There remains no consensus definition of the disease due to the multi-factorial, and as of yet not fully understood, pathophysiological process that causes the multitude of symptoms associated with Long COVID.

The World Health Organization (WHO) established a clinical case definition for Long COVID in October 2021 based on its understanding at the time, with the caveat that as new evidence emerged on the consequences of COVID-19 infection, there would be changes in the clinical definition to diagnose the condition.

The WHO wrote:

Post COVID-19 condition occurs in individuals with a history of probable or confirmed SARS-CoV-2 infection, usually three months from the onset of COVID-19 with symptoms that last for at least two months and cannot be explained by an alternative diagnosis. Common symptoms include fatigue, shortness of breath, cognitive dysfunction but also others and generally have an impact on everyday functioning. Symptoms may be new onset following initial recovery from an acute COVID-19 episode or persist from the initial illness. Symptoms may also fluctuate or relapse over time.

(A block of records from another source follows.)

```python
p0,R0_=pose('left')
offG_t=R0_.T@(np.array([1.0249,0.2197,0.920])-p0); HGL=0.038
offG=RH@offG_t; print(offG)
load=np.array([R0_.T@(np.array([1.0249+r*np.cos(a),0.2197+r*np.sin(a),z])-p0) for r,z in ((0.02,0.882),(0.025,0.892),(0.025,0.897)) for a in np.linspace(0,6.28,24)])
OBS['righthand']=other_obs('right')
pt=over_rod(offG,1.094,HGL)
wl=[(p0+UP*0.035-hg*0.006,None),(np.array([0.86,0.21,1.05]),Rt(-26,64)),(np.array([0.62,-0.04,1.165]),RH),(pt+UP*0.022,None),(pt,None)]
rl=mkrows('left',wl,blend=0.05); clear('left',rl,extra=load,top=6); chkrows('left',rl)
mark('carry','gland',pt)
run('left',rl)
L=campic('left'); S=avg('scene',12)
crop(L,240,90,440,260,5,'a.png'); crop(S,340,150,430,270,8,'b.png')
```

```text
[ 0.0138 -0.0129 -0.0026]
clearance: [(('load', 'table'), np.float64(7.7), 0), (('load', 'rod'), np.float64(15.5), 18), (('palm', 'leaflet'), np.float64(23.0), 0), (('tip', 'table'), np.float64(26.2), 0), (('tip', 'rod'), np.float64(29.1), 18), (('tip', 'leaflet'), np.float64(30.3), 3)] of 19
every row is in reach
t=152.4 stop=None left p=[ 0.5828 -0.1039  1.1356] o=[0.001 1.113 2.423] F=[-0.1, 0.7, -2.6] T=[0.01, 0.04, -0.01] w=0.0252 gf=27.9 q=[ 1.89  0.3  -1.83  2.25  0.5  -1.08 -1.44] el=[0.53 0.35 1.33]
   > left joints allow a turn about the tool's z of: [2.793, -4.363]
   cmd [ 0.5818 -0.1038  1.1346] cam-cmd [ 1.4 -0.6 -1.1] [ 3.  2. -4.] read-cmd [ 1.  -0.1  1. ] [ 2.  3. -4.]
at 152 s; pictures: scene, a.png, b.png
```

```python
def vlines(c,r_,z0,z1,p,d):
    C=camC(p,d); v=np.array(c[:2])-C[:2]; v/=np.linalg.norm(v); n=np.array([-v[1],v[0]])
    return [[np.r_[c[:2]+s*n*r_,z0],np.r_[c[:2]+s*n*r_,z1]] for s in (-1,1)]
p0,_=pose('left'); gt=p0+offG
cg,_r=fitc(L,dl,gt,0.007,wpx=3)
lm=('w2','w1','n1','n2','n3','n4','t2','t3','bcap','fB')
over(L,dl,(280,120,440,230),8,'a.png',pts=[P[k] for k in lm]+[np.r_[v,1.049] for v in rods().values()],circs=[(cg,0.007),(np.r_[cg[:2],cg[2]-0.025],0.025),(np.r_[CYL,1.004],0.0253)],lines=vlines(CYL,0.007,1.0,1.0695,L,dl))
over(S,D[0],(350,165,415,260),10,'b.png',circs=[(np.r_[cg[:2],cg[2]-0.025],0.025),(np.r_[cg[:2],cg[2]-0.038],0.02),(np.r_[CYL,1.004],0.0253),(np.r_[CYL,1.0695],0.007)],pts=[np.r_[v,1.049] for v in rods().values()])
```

The British National Institute for Health and Care Excellence (NICE) and the US National Institutes of Health (NIH) and Centers for Disease Control and Prevention (CDC) have provided clinical criteria for post-COVID conditions that qualify as Long COVID. As of September 2022, the CDC estimated that 7.5 percent of US adults (15.6 million) were experiencing ongoing symptoms three or more months after their initial infection.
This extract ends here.